En este éxito electoral inicial, Errejón desempeñó un rol fundamental aplicando las tesis de algunos de sus referentes teóricos, como Laclau o Gramsci. No obstante, su principal aportación corrió en otro escenario: el de la polarización, un ámbito en el que el autor lo define con acierto como un “alquimista”. Para ello recurrió a un esquema muy básico: “Dividir a la sociedad en dos grupos, reduciendo el peso del centro político para favorecer a los extremos (…). La polarización como elemento crucial de la acción política, donde la palabra y la retórica servían de palanca para romper los consensos, afianzando la manipulación por encima de la verdad” (p. 259-260).

En el corto plazo, como hemos indicado, esta estrategia resultó positiva ya que Podemos accedió al Congreso de la Nación; sin embargo, ahí empezaron las luchas internas, en las que el protagonista de la obra fue un actor fundamental.

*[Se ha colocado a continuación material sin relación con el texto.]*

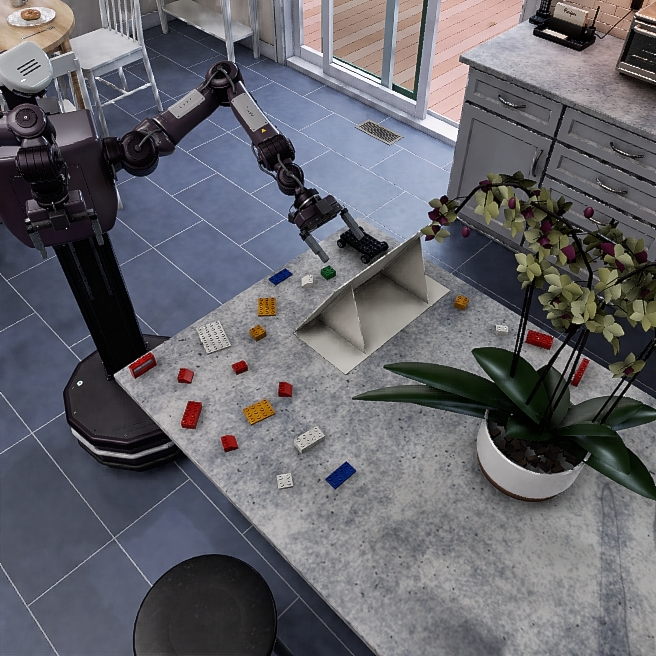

En efecto, fiel a su modus operandi, creó un sector de seguidores, identificados con nombre y apellidos por Luca Costantini, construyendo un partido dentro del partido. En esos instantes Errejón disfrutaba de la bula de amplios sectores mediáticos (cadena SER) y políticos (consultoras cercanas al PSOE) que lo consideraban una especie de “mirlo blanco”.

Sin embargo, a medio plazo se presentaron una serie de dilemas para Errejón. Al respecto, aunque su objetivo descansaba en desbancar a Iglesias de la dirección de Podemos, no fue capaz de presentar batalla, como certificó su conducta en Vistalegre II: “Muchos saben que Errejón, por muy hábil que sea en lo discursivo no es un líder. Y que Iglesias no va a perder un combate contra él” (p. 120). Como resultado de estos movimientos, aparecieron un buen número de voces dentro de Podemos, todas ellas cercanas a Iglesias, que trasladaron una visión muy peyorativa de Errejón. Por ejemplo, Juan Carlos Monedero, lo definió en los siguientes términos: “Inteligente, cobarde y oportunista. Nunca se presenta solo a nada, siempre va con Iglesias, con Manuela Carmena o con Yolanda Díaz” (p. 121).

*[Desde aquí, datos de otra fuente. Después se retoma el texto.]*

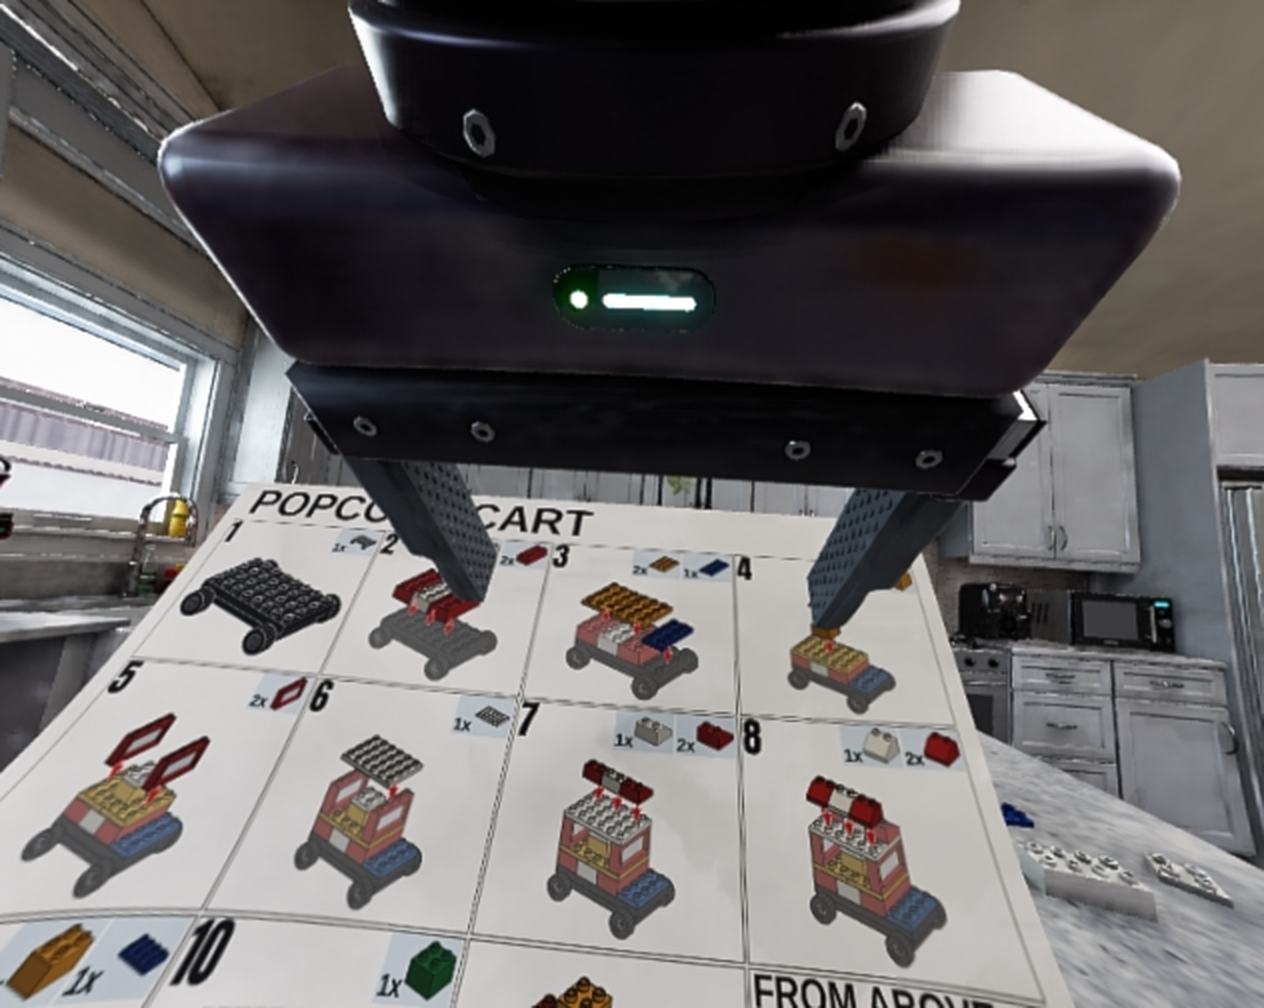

Asimismo, el hastag Íñigoasíno, mostró claramente una estrategia consistente en señalar al otrora ideólogo principal y maestro de la polarización, ¿un ejemplo de justicia poética? Junto a ello, dejaron caer varios de los excesos que cometía en su vida privada (peleas y enfrentamientos callejeros a altas horas de la noche en Madrid, Galicia…), si bien los medios de comunicación prestaron poca atención a esta cuestión hasta el pasado mes de octubre de 2024.

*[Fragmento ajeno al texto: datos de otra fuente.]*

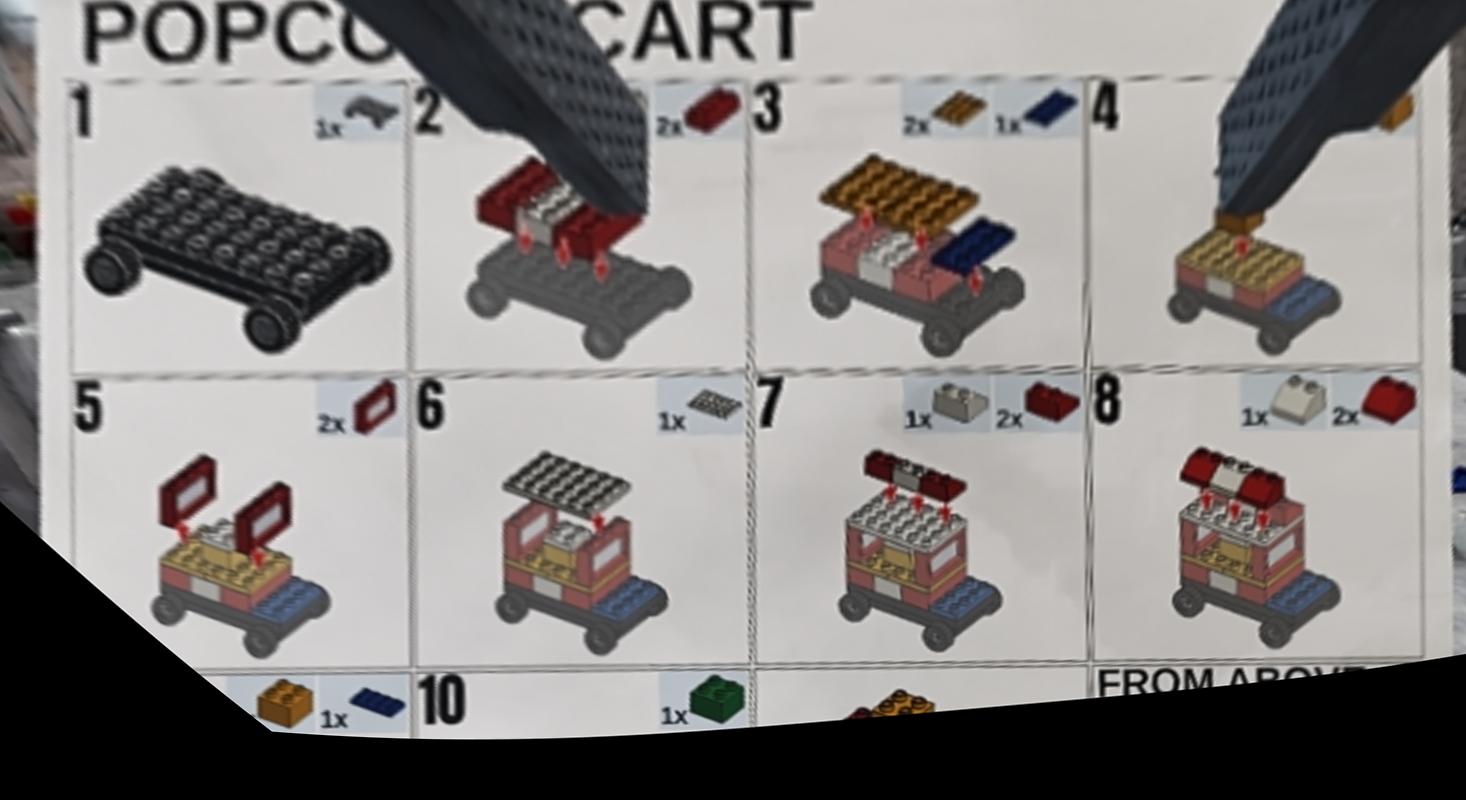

En efecto, en esta última fecha todo se derrumbó para el protagonista de la obra; además, ya no le quedaban más conejos en la chistera. Anteriormente, tras su salida de Podemos, Errejón alentó la creación de otras marcas políticas (Más Madrid, Más País, SUMAR…) con las que persiguió asegurarse un futuro político y una presencia mediática con la que alimentar un ego tan desmedido como incapaz de hacer autocrítica, un rasgo muy bien explicado por Luca Costantini.

En este sentido, cuando salieron las primeras noticias sobre su comportamiento con algunas mujeres, publicó una carta en la que, como bien subraya el autor, descartaba toda responsabilidad y se limitaba a aceptar una culpabilidad cuyas causas imputó al neoliberalismo. Las consignas basadas en sintagmas pegadizos que él elaboró y difundió machaconamente con la finalidad de destruir al adversario político se volvieron en su contra, sin que fuera capaz de hallar un nuevo flotador al que asirse para sobrevivir, conspirar y, probablemente, polarizar.